Gdańsk – St Nicholas Church and Dominican Monastery


    The construction of the first romanesque church of St. Nicholas began in the second half of the 12th century. It was erected at the intersection of two important trade routes: a merchant road and a route leading from the Gdańsk castle to the princely estates. It served both the local population and the merchants and sailors coming here from all over the world. In 1227, the Pomeranian prince Świętopełk handed the church over to the Dominicans who built a monastery near the church, and then from 1308, they began to build next to the old romanesque church, a new, visible to this day, gothic church.
    The construction of a new monastery was related with the destructions that the old buildings suffered during the Brandenburg-Teutonic battles for Gdańsk. The reconstruction was started in a new place, using the surviving fragments: the lower part of the church tower in the south-eastern part and the sacristy room. In the first phase, a four-span presbytery was erected, then a six-span, three-nave, west hall structure with buttresses pulled in. In 1487 the church was covered with a stellar vaults and the tower was raised by an octagonal part.
At the beginning of the 15th century in the so-called Herrenkapelle Chapel was buried members of the Gdańsk Teutonic Knights. In 1446, the overseer of the duties, Teutonic Knight Winrich von Manstede, founded the “wikariat” in the church. The chapel was celebrated daily for the Teutonic Knights, and four times a year the entire Dominican convent was to participate in the mass for the Teutonic Order. Around 1492 the merchant brotherhood of the so-called lubeczan took over the Herrenkapelle.
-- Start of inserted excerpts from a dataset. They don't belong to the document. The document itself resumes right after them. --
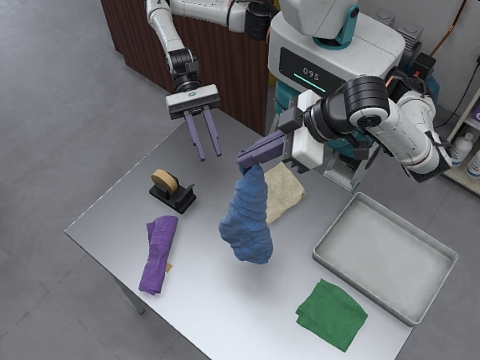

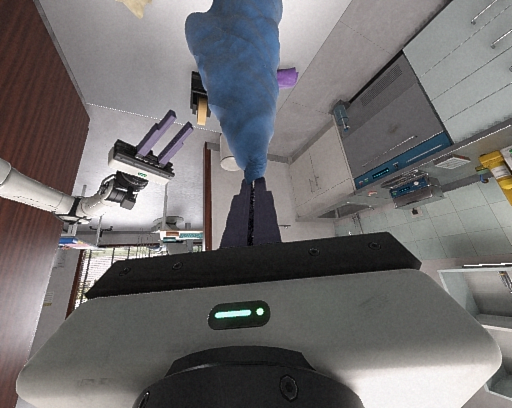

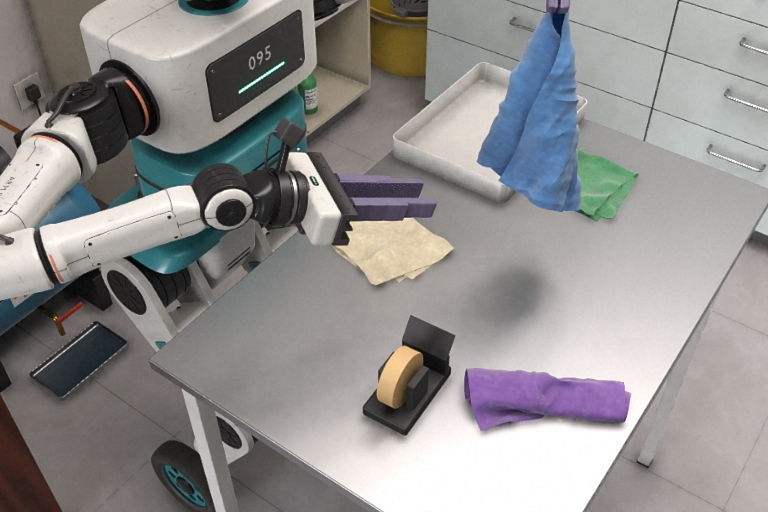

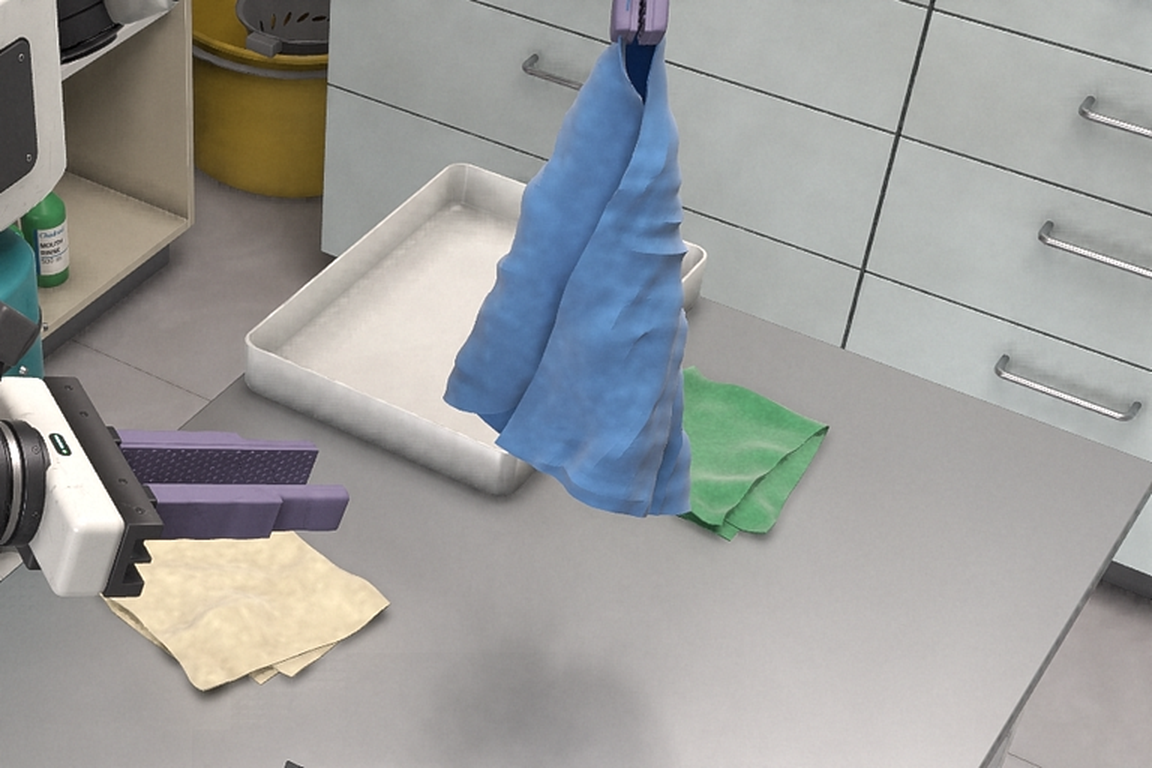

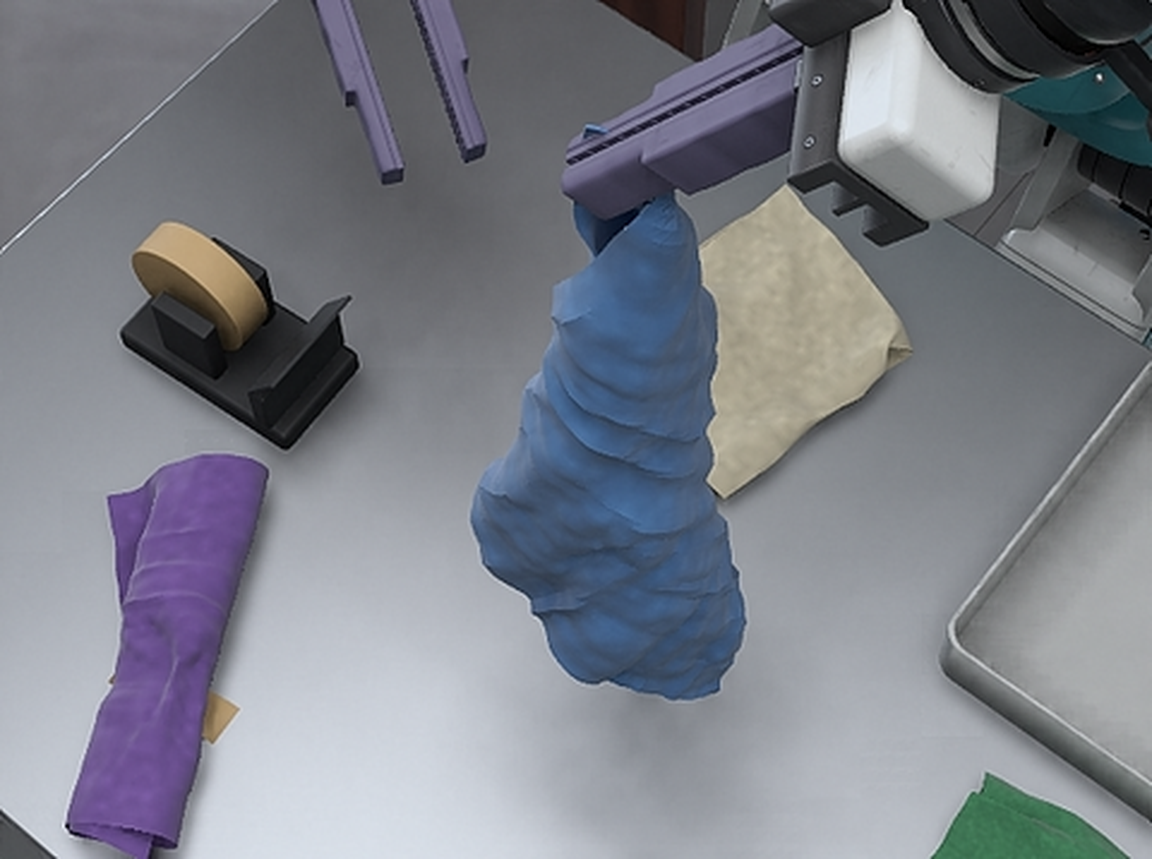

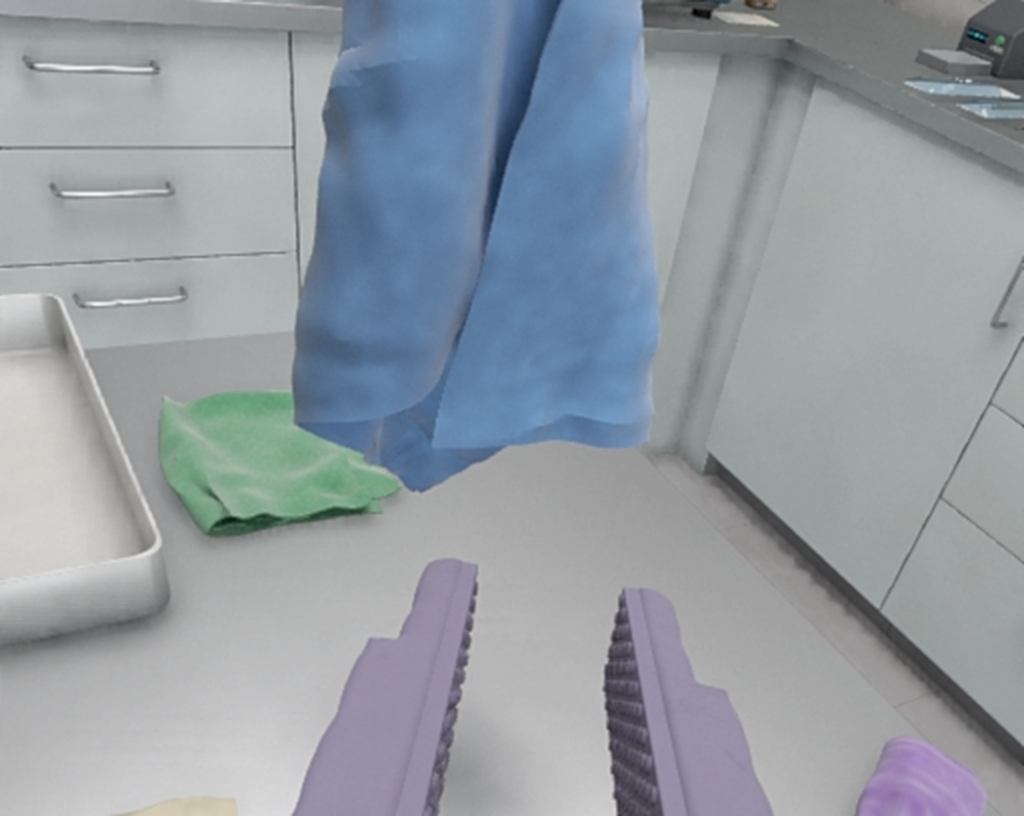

In the sixteenth century, during the turbulent times of the Reformation, the church was destroyed several times and plundered during tumults. The monks were expelled from the monastery, and a few of them lost their lives. In 1578, they returned to the monastery and took over the care of Catholic population, in increasingly Protestant Gdańsk. From that moment, the magnificence of the church and monastery began again. More monks lived in its walls, intellectual life and preaching flourished, and received new and wonderful furnishings. The end of the monastery’s splendor brought the Partitions of Poland and then the Napoleonic wars. In 1813, as a result of the Russian shelling of the city, the monastery completely burned down. Twenty years later, the Dominicans were forced to leave the city, and the ruined monastery buildings were finally demolished.
The church of St. Nicholas survived by remaining a Catholic parish. Another happy rescue took place in 1945, when the church was the only one not destroyed in the city. It owed it to its patron, who was venerated by the orthodox Russians, or more likely bribing them with wine from the church’s cellar.


   Basilica of St. Nicholas is a three-nave, hall church about 63 meters in length and 22.24 meters in width. The north aisle passes eastward into the chapel of St. Jack, and the southern one under the tower in the chapel of St. Jozef and further into the sacristy. The west façade is finished with a gable adorned with pinnacles. The church was covered with a triple roof, above each aisle. The interior covered with stellar vaults is supported on 10 octagonal pillars. In the basement there are crypts, open to the public during the Dominican Fair.
The earliest gothic monuments are: Pieta from the beginning of the 15th century in the chapel of St. Jack and paintings on the northern wall of the presbytery from around 1430. The gothic equipment also includes a tablet painting of the Mother of God with the Infant from 1466, a crucifix from around 1520 and artistically valuable stalls, set on both sides of the presbytery, consisting of gothic seats from the mid-16th century and later backs from the eighteenth century.

Current state

    The church of St. Nicholas is one of the most valuable sacred monuments of Gdańsk, the more valuable it is that it survived World War II without any damages. It has preserved its medieval, gothic appearance and many of the original equipment. Until recently, it seemed that the monastery buildings did not survive to modern times. However fortunately in 2005, a romanesque monastery refectory was discovered under Dominican Square, the majority of which remained in good condition and after the renovation was open to the public. The refectory has a unique design with groin vault and four domes.